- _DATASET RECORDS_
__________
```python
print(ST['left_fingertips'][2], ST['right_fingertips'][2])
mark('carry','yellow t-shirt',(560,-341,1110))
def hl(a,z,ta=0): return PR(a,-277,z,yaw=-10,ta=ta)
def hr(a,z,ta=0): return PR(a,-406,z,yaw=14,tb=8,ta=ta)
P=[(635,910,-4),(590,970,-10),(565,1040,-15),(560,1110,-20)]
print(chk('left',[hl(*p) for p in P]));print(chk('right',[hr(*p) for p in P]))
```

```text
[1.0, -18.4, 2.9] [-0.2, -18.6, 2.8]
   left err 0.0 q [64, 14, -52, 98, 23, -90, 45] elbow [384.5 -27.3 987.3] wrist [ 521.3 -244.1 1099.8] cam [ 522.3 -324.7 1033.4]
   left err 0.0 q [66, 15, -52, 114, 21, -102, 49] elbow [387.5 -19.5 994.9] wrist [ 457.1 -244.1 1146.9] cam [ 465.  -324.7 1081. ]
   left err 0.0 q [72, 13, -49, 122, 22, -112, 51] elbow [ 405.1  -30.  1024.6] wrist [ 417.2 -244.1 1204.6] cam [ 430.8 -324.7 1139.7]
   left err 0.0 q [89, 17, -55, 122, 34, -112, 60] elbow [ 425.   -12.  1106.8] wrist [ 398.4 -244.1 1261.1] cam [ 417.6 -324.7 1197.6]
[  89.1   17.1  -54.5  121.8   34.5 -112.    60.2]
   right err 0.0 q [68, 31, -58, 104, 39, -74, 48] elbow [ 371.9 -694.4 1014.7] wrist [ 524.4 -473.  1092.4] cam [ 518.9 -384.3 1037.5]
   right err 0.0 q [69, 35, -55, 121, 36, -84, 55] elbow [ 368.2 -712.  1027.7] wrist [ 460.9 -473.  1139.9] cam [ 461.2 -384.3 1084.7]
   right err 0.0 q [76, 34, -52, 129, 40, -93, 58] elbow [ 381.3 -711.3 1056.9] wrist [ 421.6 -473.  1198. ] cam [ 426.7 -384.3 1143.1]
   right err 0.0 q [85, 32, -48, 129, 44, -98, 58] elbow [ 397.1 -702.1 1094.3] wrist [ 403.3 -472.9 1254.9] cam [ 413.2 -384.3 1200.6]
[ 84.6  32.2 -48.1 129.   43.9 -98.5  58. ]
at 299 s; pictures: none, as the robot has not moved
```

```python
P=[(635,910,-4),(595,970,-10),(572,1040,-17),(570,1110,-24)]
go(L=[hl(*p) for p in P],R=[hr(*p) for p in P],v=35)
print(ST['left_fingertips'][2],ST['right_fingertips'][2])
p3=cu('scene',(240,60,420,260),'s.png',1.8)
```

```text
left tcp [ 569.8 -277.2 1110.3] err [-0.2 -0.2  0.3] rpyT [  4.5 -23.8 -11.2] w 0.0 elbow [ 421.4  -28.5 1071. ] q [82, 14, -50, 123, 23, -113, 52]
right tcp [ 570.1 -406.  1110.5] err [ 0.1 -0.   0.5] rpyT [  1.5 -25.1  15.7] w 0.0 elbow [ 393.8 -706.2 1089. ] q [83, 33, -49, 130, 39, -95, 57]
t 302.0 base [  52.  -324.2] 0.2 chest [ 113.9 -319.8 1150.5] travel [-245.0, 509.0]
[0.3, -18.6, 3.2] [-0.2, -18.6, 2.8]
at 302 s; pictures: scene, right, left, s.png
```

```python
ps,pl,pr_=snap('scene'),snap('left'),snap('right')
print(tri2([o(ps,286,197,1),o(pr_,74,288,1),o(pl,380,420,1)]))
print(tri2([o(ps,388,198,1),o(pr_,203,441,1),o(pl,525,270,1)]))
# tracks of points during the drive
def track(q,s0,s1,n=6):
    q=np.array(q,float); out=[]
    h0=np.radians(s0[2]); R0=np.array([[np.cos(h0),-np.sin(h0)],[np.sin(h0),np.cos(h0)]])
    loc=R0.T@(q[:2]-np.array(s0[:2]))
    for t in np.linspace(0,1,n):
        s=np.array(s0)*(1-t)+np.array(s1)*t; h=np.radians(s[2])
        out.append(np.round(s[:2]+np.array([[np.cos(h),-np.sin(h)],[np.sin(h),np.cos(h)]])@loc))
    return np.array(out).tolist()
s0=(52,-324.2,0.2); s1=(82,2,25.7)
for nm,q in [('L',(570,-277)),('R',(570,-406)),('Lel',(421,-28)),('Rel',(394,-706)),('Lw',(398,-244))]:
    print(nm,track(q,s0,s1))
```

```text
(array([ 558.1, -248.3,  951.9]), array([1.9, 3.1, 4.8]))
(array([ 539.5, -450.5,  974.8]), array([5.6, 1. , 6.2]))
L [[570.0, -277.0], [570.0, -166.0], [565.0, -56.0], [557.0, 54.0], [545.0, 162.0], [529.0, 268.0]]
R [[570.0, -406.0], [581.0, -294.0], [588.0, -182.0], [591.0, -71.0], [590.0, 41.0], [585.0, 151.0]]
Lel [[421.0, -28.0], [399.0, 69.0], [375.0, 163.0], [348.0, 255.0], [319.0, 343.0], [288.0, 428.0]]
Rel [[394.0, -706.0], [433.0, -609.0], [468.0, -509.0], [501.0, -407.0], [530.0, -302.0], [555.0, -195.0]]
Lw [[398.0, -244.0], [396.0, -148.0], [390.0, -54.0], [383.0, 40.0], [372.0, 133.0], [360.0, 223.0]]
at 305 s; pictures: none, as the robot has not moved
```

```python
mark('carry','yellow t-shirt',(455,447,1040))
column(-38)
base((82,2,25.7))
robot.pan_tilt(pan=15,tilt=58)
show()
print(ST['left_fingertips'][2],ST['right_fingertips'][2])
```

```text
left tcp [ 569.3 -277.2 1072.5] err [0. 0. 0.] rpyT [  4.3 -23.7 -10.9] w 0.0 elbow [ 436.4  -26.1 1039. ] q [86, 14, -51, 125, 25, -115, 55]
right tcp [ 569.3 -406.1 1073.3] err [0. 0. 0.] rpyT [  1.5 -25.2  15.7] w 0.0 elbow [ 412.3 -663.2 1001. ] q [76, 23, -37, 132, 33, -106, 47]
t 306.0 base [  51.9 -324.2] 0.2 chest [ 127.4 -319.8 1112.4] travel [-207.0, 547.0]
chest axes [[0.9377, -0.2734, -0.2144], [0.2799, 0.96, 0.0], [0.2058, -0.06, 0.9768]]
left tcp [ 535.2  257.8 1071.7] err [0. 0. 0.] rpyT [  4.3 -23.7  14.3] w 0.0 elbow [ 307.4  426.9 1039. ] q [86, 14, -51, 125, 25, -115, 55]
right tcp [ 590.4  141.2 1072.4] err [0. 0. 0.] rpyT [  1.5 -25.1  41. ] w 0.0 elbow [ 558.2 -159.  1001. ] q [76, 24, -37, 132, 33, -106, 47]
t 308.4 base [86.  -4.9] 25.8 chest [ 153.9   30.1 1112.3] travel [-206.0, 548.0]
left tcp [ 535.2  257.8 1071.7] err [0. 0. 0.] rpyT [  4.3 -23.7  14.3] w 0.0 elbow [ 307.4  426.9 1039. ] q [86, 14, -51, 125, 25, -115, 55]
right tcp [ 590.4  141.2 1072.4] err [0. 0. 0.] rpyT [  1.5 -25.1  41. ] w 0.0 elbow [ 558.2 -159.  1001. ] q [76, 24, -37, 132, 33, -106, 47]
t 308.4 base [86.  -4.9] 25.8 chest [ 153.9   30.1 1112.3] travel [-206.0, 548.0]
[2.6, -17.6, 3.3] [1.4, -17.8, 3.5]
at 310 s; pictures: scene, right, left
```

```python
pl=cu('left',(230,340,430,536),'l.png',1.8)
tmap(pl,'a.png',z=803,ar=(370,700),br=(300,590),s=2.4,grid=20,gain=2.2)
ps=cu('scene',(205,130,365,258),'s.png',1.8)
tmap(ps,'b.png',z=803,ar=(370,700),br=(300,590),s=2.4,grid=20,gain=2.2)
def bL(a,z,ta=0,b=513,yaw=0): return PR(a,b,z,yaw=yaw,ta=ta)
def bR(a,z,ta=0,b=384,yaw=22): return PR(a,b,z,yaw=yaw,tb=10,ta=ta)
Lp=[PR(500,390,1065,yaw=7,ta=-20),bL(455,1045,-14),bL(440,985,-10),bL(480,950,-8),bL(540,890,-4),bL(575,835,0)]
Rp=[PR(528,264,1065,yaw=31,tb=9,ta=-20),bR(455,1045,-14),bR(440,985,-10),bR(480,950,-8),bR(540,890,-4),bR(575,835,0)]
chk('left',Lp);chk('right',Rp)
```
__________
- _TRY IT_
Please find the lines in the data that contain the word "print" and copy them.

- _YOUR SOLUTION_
print(ST['left_fingertips'][2], ST['right_fingertips'][2])
print(chk('left',[hl(*p) for p in P]));print(chk('right',[hr(*p) for p in P]))
print(ST['left_fingertips'][2],ST['right_fingertips'][2])
print(tri2([o(ps,286,197,1),o(pr_,74,288,1),o(pl,380,420,1)]))
print(tri2([o(ps,388,198,1),o(pr_,203,441,1),o(pl,525,270,1)]))
    print(nm,track(q,s0,s1))
print(ST['left_fingertips'][2],ST['right_fingertips'][2])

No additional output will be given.